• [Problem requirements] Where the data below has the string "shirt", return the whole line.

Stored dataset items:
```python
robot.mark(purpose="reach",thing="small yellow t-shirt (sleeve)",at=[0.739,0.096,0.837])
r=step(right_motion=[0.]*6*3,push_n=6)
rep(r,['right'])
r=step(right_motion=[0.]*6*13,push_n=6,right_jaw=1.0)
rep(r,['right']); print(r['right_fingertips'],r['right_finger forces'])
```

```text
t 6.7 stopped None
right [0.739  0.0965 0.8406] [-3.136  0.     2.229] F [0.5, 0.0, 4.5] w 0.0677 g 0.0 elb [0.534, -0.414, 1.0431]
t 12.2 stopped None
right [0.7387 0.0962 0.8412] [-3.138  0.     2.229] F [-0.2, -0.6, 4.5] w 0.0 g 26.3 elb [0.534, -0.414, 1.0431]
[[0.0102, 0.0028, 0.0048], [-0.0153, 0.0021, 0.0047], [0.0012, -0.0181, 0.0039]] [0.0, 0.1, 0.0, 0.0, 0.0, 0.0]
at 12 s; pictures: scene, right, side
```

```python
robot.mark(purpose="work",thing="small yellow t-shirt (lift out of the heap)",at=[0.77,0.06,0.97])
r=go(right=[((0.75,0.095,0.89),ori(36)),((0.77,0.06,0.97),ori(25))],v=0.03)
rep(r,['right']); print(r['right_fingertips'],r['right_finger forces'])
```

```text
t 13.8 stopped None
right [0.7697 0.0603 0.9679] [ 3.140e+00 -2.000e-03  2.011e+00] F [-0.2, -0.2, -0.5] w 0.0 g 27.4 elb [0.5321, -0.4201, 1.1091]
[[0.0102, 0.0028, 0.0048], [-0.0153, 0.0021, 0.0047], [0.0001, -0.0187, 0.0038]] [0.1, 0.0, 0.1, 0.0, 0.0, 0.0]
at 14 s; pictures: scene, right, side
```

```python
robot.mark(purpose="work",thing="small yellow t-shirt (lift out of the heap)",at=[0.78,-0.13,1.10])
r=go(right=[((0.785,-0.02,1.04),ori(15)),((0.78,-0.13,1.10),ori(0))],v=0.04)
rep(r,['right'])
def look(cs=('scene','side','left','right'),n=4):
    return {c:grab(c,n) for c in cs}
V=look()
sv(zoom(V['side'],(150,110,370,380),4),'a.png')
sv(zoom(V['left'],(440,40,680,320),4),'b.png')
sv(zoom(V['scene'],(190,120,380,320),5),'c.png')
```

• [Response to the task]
robot.mark(purpose="reach",thing="small yellow t-shirt (sleeve)",at=[0.739,0.096,0.837])
robot.mark(purpose="work",thing="small yellow t-shirt (lift out of the heap)",at=[0.77,0.06,0.97])
robot.mark(purpose="work",thing="small yellow t-shirt (lift out of the heap)",at=[0.78,-0.13,1.10])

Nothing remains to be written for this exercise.